It seems that at the beginning of the third millennium of Western civilization, we are still faced with the same perplexing question as our ancestors: What do we really know about our world and ourselves?  By “know”, I do not mean to have cognizance or awareness, but to perceive and intellectively grasp a clear and certain understanding.  But what exactly is a clear and certain understanding?

The Roman scholar Pliny the Elder posited in the first century A.D. that the only certainty is that nothing is certain. In the 17th century, the French mathematician, physiologist, and philosopher René Descartes started with this idea as a premise (actually an equivalent proposition using the word doubt) and used logic to establish a foundation for human knowledge in a similar manner as Euclid established a basis for geometry.  But in his exhaustive search for certainty, he created an intellectual impasse that has since divided the natural world into mental and physical realms -- the Cartesian duality of “mind” and “matter”.  

In 1739, the Scottish philosopher David Hume declared two types of truth: “truths of reason” (1+1=2) and “matters of fact” (If I release this ball, it will fall).  Hume argued that all knowledge of the physical world is independent of reason and consists of only sensory experience.  For instance, we see objects fall all the time, and thereby become cognizant or aware that it is the custom or habit for objects to fall.  It is a “matter of fact” that things fall.  Any explanation of how and why things fall is a “truth of reason,” and reason does not have any cause-and-effect relationship with the event of the object falling.  The “law” of gravity expounded in 1687 by the English mathematician and physicist Isaac Newton demonstrates mathematically how things fall, and it precisely describes our observations of falling objects.  But this is a product of reason, a human concept or idea of the cause and effect, not the cause and effect itself.  The ancient Greeks called this “saving the appearances” -- i.e. this is a “mental model” or “construct” that we can use to attempt to understand and communicate how things appear to us to be true and real.

The 5th-century B.C. Greek sophist Protagoras, whose works were destroyed in antiquity and whose ideas survive only through Plato’s writings that bear his name, refused to differentiate between sensory experience and reason by denying altogether any possibility of objective knowledge -- that is we cannot know the reality of material phenomena independently of the concepts derived from our senses, and all knowledge of reality becomes subjective by each individual’s unique ability to perceive and reason.
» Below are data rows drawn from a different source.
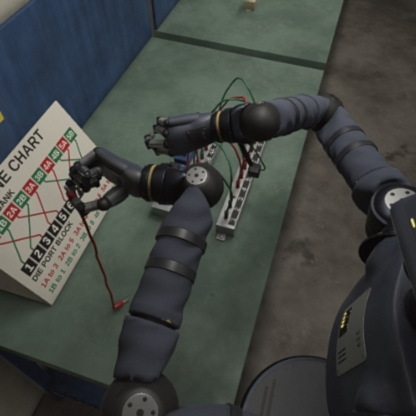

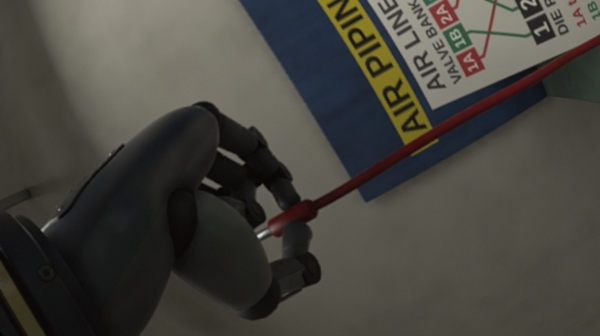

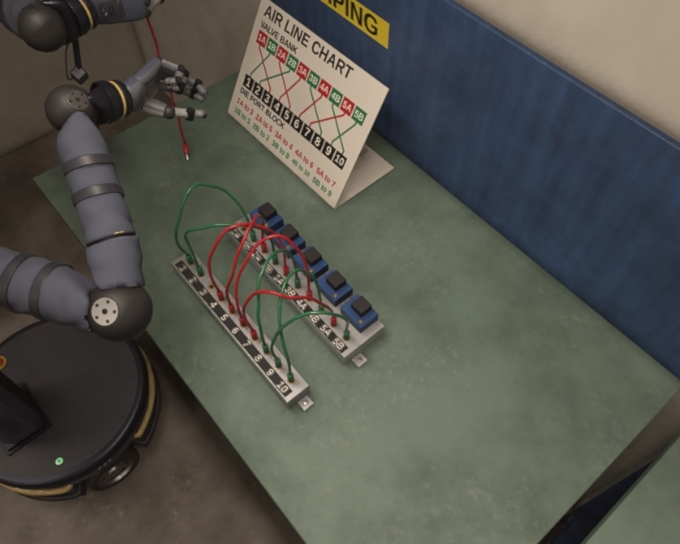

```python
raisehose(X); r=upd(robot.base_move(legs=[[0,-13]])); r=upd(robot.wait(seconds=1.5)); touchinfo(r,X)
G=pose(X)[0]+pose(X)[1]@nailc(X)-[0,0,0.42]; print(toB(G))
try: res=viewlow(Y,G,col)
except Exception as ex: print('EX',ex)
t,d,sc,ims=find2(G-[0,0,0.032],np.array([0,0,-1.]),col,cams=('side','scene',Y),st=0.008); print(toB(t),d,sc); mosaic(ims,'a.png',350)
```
The effectiveness of our thinking depends on how closely our perceptions correspond with objective reality while being confined within the subjective framework of a personal point of view.  This personal point of view comprises the accumulated knowledge and experience that is used by each of us to interpret new experiences and form new beliefs, but it also limits the very perceptions that give meaning to sensory stimuli.  For example, we see light waves and we hear sound waves, but we perceive automobiles and music.  Perception can only occur from within a personal frame of reference, and a person living in Chicago would perceive an automobile from the same light waves that an indigenous inhabitant having been isolated in the Amazon rain forest with no prior knowledge of automobiles would perceive a strange beast.  This restricts and confines to a dissonant frame of reference the interpreting of new evidence to solve problems as well as acquire new knowledge.  A personal frame of reference containing false perceptions can be difficult to overcome; and if we had not been able to discard the belief of the Middle Ages that the Earth is the center of the universe, there would be no astrophysics today.  But without some sort of guidance by our preconceptions, we would be unable to do anything at all.
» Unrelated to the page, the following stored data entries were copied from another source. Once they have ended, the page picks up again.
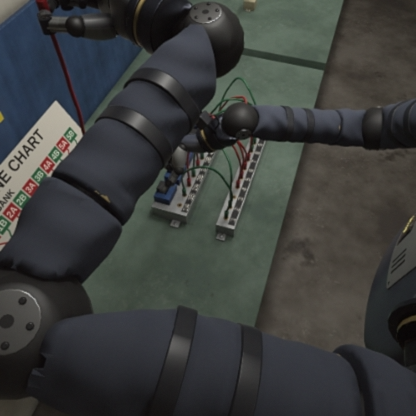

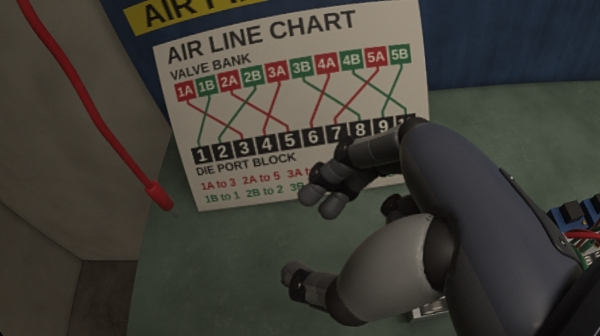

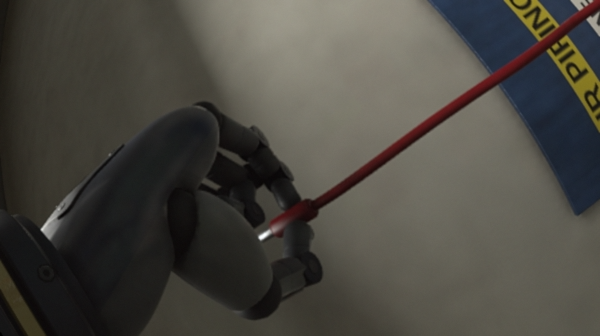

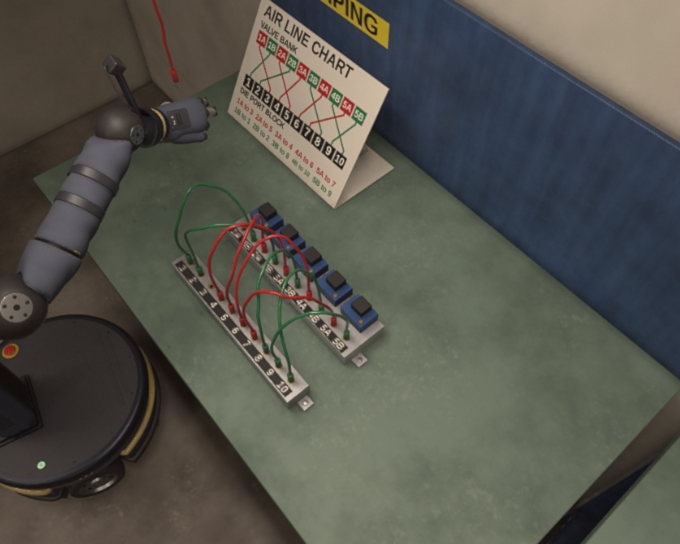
Self-esteem can be a powerful stimulus to search for truth, but it also can be a powerful stimulus to self-deception when threatened.  Resistance to new ideas is directly related to their threat to self-esteem.  When orthodoxy is seriously threatened, the self-esteem that is derived from it is also seriously threatened.  When this happens, reactions to heresy are often emotional and physically violent.  When Galileo’s Dialogue Concerning the Two Chief World Systems was published in 1632, it was not just a threat to the orthodox Ptolemaic worldview of medieval Scholastics.  Pope Urban’s self-esteem was also threatened when he was persuaded by enraged Aristotelians that Galileo had intended the butt of the dialogue, the scholastic Simplicio, to be none other than himself.  Galileo was summoned before the Inquisition and was threatened with torture.  He was forced to recant his thesis and was placed under house arrest for the rest of his life.  His treatise was placed on the Index where it would remain along with those of Kepler and Copernicus for over two centuries.
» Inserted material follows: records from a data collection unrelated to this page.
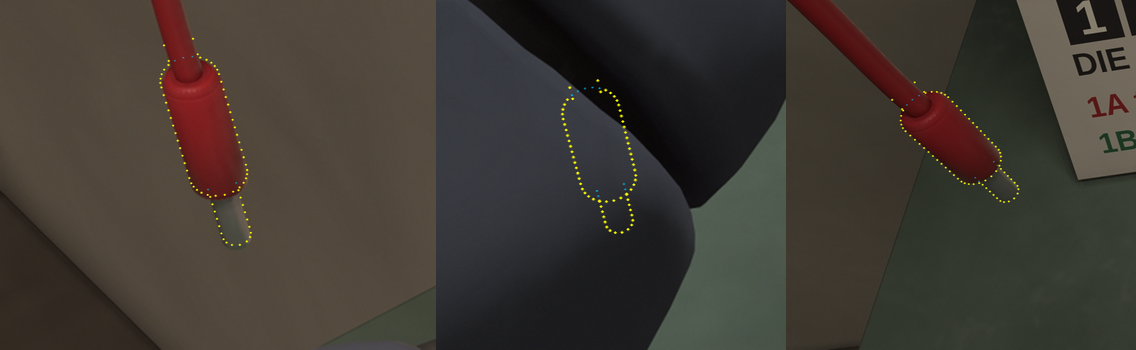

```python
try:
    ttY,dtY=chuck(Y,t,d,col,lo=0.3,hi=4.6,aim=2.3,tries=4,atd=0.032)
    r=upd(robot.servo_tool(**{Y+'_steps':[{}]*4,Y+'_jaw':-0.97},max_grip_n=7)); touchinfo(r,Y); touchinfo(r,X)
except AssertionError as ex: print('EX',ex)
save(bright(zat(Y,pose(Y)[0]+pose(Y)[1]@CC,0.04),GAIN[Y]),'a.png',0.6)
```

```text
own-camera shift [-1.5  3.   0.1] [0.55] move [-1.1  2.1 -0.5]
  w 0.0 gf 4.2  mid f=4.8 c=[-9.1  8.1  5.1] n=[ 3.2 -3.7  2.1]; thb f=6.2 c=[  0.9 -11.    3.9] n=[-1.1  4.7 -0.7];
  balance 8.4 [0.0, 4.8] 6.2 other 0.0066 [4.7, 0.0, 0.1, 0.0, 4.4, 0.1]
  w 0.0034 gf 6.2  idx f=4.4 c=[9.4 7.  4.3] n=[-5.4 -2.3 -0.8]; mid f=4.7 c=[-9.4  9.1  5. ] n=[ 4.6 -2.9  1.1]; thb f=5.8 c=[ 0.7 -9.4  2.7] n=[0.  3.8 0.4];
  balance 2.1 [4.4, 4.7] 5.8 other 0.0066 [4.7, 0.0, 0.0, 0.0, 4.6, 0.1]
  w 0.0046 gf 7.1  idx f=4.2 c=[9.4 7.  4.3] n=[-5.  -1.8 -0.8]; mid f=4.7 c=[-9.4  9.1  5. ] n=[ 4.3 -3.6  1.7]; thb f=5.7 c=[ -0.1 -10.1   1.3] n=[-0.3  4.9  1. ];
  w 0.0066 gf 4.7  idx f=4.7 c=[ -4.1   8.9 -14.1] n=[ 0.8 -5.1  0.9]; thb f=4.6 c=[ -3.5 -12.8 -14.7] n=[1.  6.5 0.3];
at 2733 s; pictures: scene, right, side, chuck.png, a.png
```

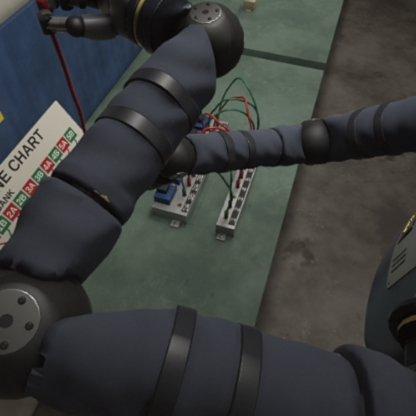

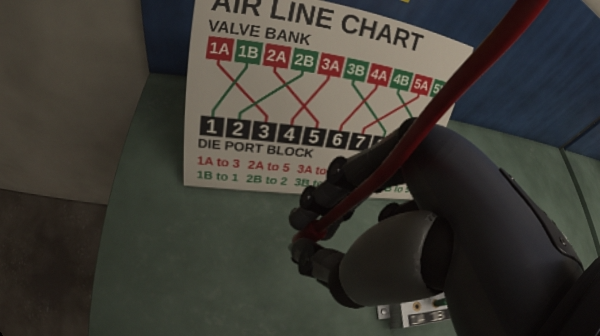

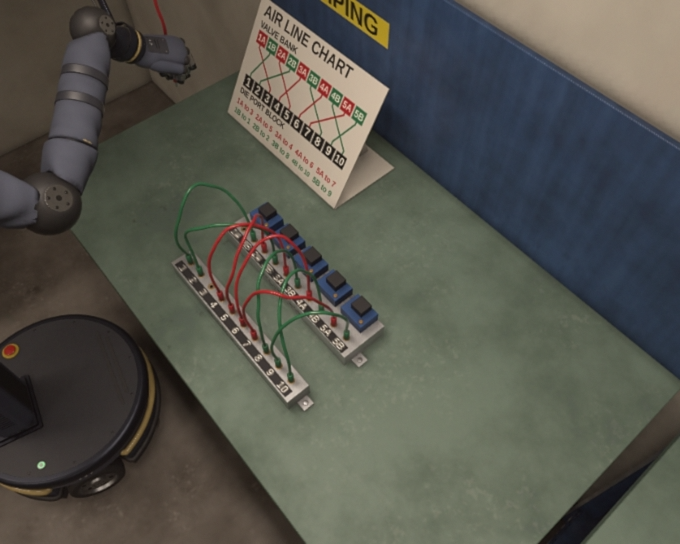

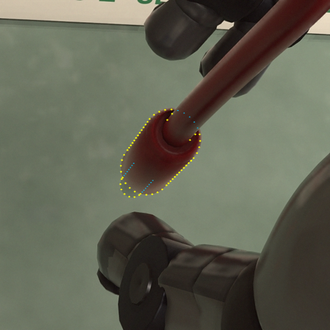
Galileo was spared the full wrath of the Inquisition, but three decades earlier the Italian philosopher Giordano Bruno was not as fortunate.  February 17, 2000 marked the fourth centenary of his being burned at the stake as a symbol of magisterial intolerance of new ideas.  Bruno’s quarrel was with the authority of Aristotle and the Church’s methods that encouraged ignorance and conformity through coercion.  He incorporated Copernican principles in a pantheistic worldview that postulated an infinite universe; but unlike Galileo, Bruno’s theory was based chiefly on metaphysical grounds.  Even though his era was a time, not unlike our own, when science was at odds with metaphysics, Bruno’s remarkable insight presaged modern relativistic cosmology in his book On Cause, Principle, and Unity:

“There is no absolute up or down, as Aristotle taught; no absolute position in space; but the position of a body is relative to that of other bodies.  Everywhere there is incessant relative change in position throughout the universe, and the observer is always at the center of things [emphasis added].”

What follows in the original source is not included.